When you have children the chances for remaining in “rude health” remain slim. In December last year, my children and I took part in a kind of relay race of illness. When one was getting over a cough, it would be passed gaily onto the next contestant, who would add a stomach bug to it. Then, in the next lap a high temperature and general feeling of nausea would be handed to the next participant for good measure. It was a marathon, lasting over a month. Like all worthy sporting events, it wasn’t about the winning, it was about the taking part, but in the end Eric was awarded a mighty dose of antibiotics, which did us all a lot of good.

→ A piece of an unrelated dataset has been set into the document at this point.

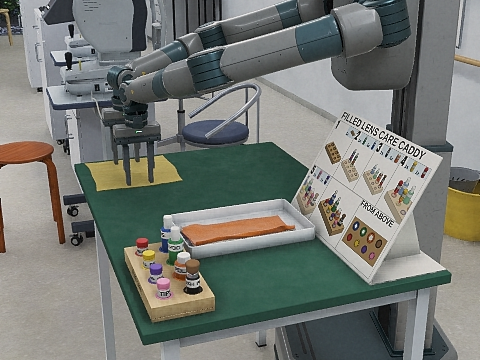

Before I had children, I didn’t realise how much of my time would be devoted to feeling under the weather. When Eric started Kindergarten, I had more bugs in the first year than I had ever had in my whole life. The nursery teachers had developed super-human immune systems, after years of exposure to this unique breeding ground.  Unfortunately, it takes at least five years to build up this kind of immunity, so by the time you have some sort of protection your child has left. Then something comes along which even the most robust immunity cannot fend off.

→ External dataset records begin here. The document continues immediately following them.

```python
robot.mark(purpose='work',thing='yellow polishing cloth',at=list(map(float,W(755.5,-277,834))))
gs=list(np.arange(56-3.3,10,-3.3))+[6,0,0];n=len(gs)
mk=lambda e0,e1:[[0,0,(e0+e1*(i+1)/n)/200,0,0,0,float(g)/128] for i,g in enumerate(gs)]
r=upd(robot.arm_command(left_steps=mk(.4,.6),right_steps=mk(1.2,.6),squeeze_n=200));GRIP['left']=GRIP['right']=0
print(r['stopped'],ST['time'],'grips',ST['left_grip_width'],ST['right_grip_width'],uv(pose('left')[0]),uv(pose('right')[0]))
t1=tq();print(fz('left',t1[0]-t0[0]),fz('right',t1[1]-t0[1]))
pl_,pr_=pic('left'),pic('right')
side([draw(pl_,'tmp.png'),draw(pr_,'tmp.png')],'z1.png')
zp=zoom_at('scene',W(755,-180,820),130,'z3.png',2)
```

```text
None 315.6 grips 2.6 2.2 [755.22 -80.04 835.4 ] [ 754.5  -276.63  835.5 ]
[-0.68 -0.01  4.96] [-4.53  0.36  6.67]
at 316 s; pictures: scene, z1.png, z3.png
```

That something or some things, rather, come along in the form of little six-legged parasites otherwise known as head lice. Come on, it is nothing to be embarrassed about! Everyone has had it, even if you can’t remember it. I remember it, as I had them about six months ago.  Again, I was feeling in “rude health” and invincible, so I was probably asking for it. Nits had been going around the school for weeks, but that my child could have them let alone me was unthinkable. When I discovered to my horror that I had them it was a weird feeling, like 40 going on 8 years old again. I was transported back in time, sitting in school assembly where the head teacher was talking about a nits outbreak and I was trying desperately not to scratch my head, although, in fact, I actually had them. The smell of disinfectant dripping off a metal comb came back to me, used by the school nurse to inspect our hair. It just couldn’t be true that I had nits.

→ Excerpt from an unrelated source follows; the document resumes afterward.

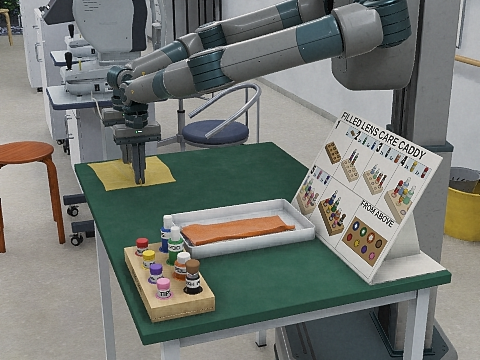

Sadly it was, and as I showed the wiggling proof, isolated in a glass, to my husband he still didn’t believe it, saying that it was probably just an insect that rather resembled a head louse that had wandered into my hair. I found this quite an absurd idea that there were insects that were in the habit of impersonating head lice but I had other worries. Suddenly, I was aware of the other people I could have passed them on to, and weighed up whether I was going to tell them or not. After all, you say to yourself, it is nothing to be ashamed of. Remember what it said on the pamphlet that came with the nit-lotion: it is a myth that nits prefer dirty hair.  But still, you feel ashamed. The next few days the world around me shrank to the task of nit extermination and prevention. I spent literally hours every evening picking out nits from my son’s hair, washing bedclothes at 60 degrees and putting garments in the freezer and trawling through the internet for any tips or hints that I could glean. I began to get quite interested in the subject discovering, for example, on a webpage entitled a Brief History of Lice Combs that nit combs had been discovered in Egyptian tombs and that there is an 11th Century ivory example  held in the British museum. I subsequently spent one hour on the phone getting down to the nitty gritty with one of my best friends in England, who told me that since the British government had stopped providing free nit lotion, the head lice situation had become an epidemic. I wondered if there was a hairdresser equivalent of Jamie Oliver who could convince the government to turn this problem around, say, for example, Trevor Sorbie MBE.

At the moment, touch wood (or our trusty black plastic lice comb) we are nit free, and we are not suffering from coughs or colds or being attacked by any kind of bug. In short, we are in ruder health than we have been for a while. Hopefully we will remain in the rudest of health to the point of offensiveness for the foreseeable future.  And there is nothing more to say on the subject, apart from that I hope that you all remain ruddy healthy throughout the rest of the winter.